World January 23, 2026

S&P Maintains Madagascar’s Sovereign Credit Ratings with Stable Outlook Post-Transition

Political stabilization and continued donor support underpin rating affirmation despite economic hurdles

By Leila Farooq
S&P Maintains Madagascar’s Sovereign Credit Ratings with Stable Outlook Post-Transition

S&P Global Ratings has upheld Madagascar's sovereign credit ratings at ‘B-/B’ and removed the country from CreditWatch negative, signaling a stable outlook. The affirmation reflects a more stable political climate following last year’s military takeover, ongoing administrative continuity, and sustained timely debt servicing. While economic challenges persist, including a low GDP per capita and budgetary pressures, robust foreign currency reserves and donor engagement support fiscal stability.

Key Points

  • S&P affirms Madagascar’s sovereign credit ratings at ‘B-/B’ with a stable outlook following political stabilization.
  • Continued involvement of major international donors and timely debt payments underscore fiscal resilience despite political transition.
  • Projected GDP growth to approach 4% by 2028, driven by sectors like tourism, IT, agriculture, mining, and manufacturing.

S&P Global Ratings confirmed Madagascar’s sovereign credit ratings at ‘B-/B’ on Friday, simultaneously removing the nation from CreditWatch with a negative outlook. The ratings agency assigned a stable outlook, citing improved political stability after last October’s military intervention.

The transition maintained administrative continuity, and Madagascar preserved punctual debt repayments throughout the period. A notable aspect of this transition is the sustained engagement of key international donors—such as the International Monetary Fund, World Bank, and French Development Agency—which is uncommon following such political disruptions.

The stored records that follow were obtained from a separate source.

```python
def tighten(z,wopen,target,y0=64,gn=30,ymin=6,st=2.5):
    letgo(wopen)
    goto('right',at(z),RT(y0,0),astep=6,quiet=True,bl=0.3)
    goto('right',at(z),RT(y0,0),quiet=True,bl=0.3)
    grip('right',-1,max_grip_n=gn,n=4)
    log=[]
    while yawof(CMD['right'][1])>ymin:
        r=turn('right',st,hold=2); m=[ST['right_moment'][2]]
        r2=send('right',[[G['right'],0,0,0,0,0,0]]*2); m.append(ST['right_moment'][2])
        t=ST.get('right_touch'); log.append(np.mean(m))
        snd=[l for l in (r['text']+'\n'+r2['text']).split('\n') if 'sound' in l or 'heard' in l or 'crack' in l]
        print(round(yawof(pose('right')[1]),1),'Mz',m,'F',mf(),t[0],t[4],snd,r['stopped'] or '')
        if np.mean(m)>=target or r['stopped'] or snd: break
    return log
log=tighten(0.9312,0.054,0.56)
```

The easing of political tensions is attributed to the ousting of the former president, who faced substantial youth-led protests triggered by outages in water and electricity supply, governance deficiencies, and corruption concerns. Colonel M. Randrianirina, head of the elite CAPSAT military unit, was appointed as the transitional leader with constitutional court approval.

The stable outlook balances Madagascar’s ongoing vulnerabilities, including its fragile political atmosphere, low GDP per capita estimated at $600 in 2025, budget pressures stemming from underperforming state-owned enterprises, and risks associated with climate change. These are weighed against steady foreign currency reserves, continued international donor support, and a government debt profile characterized by low cost and long maturities.

S&P forecasts Madagascar’s real GDP growth to gradually strengthen, reaching roughly 4% by 2028. This growth trajectory is expected to benefit from diverse sectors including tourism, information technology, agriculture, manufacturing, mining, and construction. Nonetheless, structural impediments such as susceptibility to natural disasters, critical infrastructure shortfalls, and governance weaknesses persist as challenges.

The current account deficit is projected to remain high, averaging nearly 6% of GDP between 2026 and 2029. Meanwhile, the budget deficit is anticipated to increase in line with improved fiscal execution. Despite these fiscal pressures, Madagascar’s government debt structure remains advantageous due to concessional financing provisions, which keep interest burdens manageable.

S&P noted conditions under which ratings could worsen, specifically if political unrest reemerges or liquidity strains arise from deteriorating fiscal positions. Conversely, upgrades remain possible should Madagascar manage to reduce its budget deficit beyond current expectations and enhance its external balances through export growth.

Risks

  • Political instability could resurface, threatening credit ratings and economic progress.
  • Persistent budget deficits and high current account deficits pose fiscal and external vulnerabilities.
  • Structural challenges including exposure to natural disasters, infrastructure deficits, and governance weaknesses remain significant obstacles.